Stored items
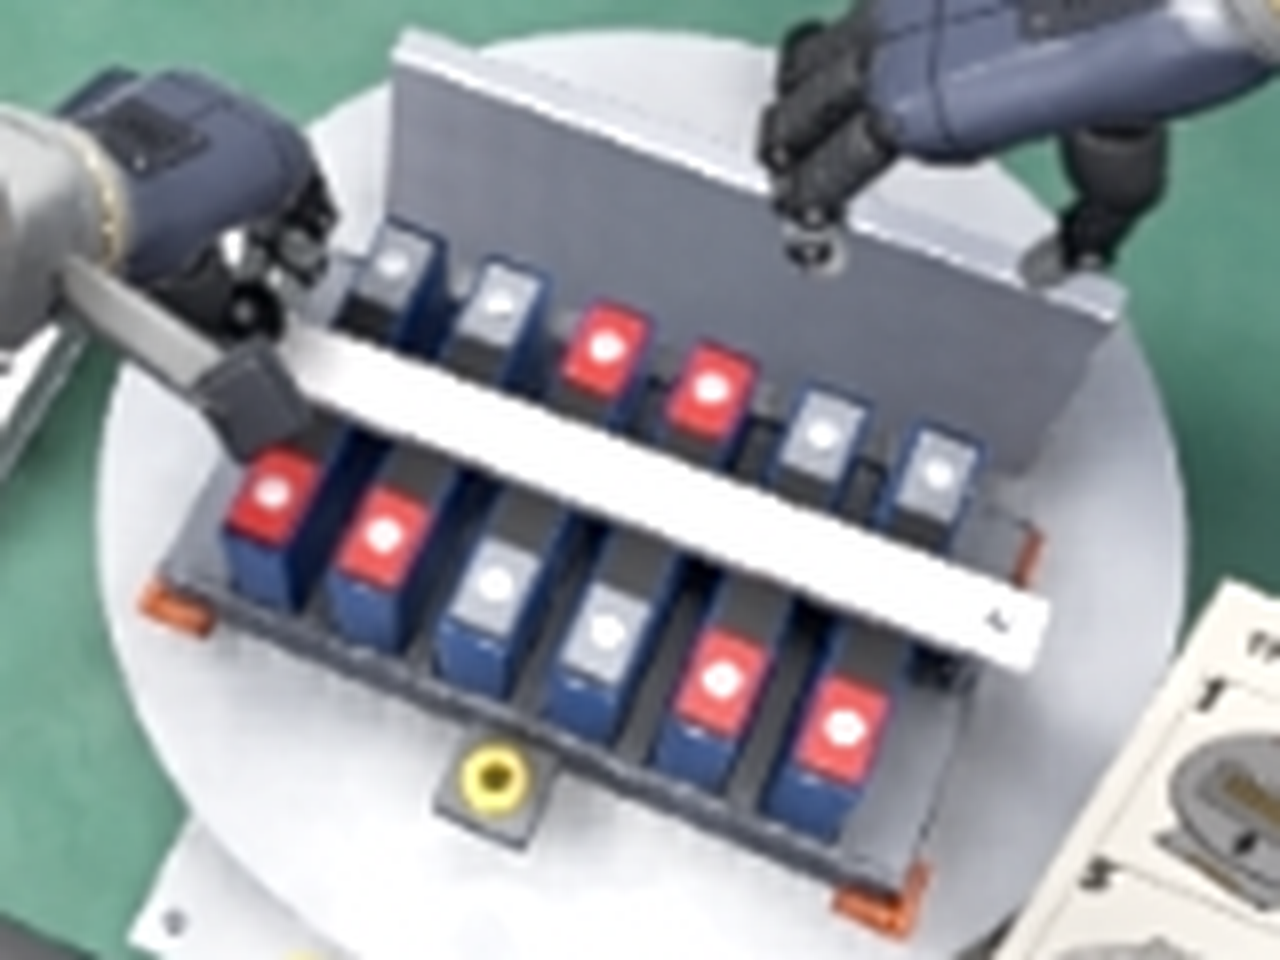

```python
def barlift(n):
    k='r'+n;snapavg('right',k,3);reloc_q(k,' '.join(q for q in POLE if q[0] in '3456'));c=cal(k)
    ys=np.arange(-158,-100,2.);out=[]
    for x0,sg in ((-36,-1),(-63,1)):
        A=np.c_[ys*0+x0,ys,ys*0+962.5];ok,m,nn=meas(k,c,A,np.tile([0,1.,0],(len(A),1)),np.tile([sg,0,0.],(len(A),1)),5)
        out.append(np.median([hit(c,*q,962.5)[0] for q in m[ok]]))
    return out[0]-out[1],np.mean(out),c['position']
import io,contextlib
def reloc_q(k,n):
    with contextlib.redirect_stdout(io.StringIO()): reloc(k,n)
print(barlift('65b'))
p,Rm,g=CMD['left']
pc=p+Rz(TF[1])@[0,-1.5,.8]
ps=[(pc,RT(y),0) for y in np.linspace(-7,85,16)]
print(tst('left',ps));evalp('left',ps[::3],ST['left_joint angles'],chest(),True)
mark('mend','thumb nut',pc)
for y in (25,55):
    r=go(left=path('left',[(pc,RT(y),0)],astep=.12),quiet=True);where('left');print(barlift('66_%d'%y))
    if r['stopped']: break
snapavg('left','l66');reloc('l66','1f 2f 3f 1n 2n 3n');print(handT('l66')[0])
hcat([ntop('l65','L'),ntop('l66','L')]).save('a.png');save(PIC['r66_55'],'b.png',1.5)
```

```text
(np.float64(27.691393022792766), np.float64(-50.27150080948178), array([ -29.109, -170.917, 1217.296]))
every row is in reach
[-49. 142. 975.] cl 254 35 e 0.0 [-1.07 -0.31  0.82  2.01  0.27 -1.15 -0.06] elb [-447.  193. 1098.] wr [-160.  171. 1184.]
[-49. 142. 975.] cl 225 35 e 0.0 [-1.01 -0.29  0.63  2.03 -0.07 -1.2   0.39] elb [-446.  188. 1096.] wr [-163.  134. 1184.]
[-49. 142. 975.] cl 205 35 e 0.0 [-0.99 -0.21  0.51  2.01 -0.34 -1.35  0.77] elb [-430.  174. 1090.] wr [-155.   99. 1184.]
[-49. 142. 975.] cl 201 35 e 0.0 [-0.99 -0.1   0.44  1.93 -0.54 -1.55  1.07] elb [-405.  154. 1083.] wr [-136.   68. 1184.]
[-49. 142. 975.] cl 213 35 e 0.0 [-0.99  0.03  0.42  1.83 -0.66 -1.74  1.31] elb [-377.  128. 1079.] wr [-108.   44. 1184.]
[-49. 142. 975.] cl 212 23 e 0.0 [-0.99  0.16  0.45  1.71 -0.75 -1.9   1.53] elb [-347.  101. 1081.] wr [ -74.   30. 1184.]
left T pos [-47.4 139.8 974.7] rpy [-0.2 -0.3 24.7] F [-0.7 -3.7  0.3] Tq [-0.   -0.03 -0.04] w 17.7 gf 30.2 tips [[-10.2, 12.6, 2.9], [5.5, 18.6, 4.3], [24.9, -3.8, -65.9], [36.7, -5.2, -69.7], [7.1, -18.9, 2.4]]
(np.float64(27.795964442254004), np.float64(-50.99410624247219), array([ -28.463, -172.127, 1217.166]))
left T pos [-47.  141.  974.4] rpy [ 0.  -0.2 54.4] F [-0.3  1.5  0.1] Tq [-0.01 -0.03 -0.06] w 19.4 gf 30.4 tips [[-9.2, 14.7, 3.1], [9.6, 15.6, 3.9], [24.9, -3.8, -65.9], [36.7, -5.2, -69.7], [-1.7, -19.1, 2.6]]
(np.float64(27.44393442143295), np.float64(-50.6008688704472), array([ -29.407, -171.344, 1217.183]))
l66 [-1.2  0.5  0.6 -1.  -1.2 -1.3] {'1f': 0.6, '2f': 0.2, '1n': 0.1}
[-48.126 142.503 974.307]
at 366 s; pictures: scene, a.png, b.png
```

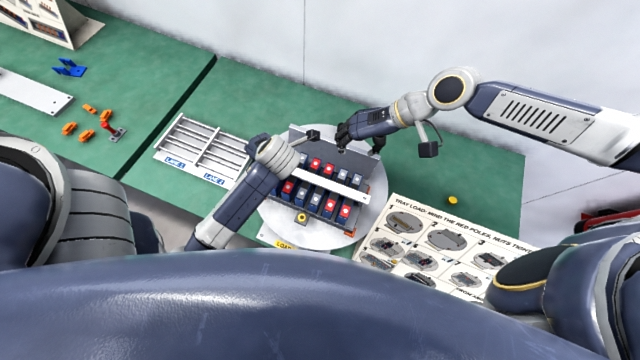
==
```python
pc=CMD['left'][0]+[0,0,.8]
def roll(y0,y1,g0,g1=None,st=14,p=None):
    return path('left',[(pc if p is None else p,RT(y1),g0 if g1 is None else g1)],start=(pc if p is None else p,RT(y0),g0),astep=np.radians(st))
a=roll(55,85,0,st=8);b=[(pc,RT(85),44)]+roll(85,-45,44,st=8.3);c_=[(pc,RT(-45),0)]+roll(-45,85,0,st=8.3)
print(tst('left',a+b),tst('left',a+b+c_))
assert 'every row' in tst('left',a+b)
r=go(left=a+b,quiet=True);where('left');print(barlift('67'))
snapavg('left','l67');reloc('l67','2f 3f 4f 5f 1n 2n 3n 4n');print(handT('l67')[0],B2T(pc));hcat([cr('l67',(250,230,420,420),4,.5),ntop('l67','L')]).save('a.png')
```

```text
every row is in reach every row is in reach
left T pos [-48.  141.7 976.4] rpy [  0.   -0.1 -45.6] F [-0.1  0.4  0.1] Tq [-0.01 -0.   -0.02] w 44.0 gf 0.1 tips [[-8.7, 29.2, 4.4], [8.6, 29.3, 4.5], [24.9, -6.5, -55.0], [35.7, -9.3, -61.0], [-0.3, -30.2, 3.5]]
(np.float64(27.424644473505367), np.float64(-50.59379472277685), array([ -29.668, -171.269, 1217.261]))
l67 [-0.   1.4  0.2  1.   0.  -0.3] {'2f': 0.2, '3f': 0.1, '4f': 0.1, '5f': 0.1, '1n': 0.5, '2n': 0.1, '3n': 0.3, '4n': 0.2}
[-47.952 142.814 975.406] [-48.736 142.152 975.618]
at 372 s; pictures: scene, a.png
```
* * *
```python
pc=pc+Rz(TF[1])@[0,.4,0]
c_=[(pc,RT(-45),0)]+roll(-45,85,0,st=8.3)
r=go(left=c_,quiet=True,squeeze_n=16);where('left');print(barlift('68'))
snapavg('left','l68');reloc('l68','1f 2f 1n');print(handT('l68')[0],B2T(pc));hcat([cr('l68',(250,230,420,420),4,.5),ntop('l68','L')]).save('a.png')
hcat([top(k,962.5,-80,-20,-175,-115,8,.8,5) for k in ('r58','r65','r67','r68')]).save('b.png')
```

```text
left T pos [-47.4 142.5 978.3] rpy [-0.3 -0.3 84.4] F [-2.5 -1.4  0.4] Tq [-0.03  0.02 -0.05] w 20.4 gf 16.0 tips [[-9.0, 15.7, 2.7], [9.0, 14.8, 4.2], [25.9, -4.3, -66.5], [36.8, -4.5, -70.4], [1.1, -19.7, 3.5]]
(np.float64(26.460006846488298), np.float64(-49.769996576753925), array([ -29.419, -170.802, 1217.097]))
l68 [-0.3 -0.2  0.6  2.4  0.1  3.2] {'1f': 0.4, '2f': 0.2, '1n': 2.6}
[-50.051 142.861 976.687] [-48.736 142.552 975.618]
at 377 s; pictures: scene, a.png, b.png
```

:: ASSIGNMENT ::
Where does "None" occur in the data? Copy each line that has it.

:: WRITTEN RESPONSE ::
def roll(y0,y1,g0,g1=None,st=14,p=None):
    return path('left',[(pc if p is None else p,RT(y1),g0 if g1 is None else g1)],start=(pc if p is None else p,RT(y0),g0),astep=np.radians(st))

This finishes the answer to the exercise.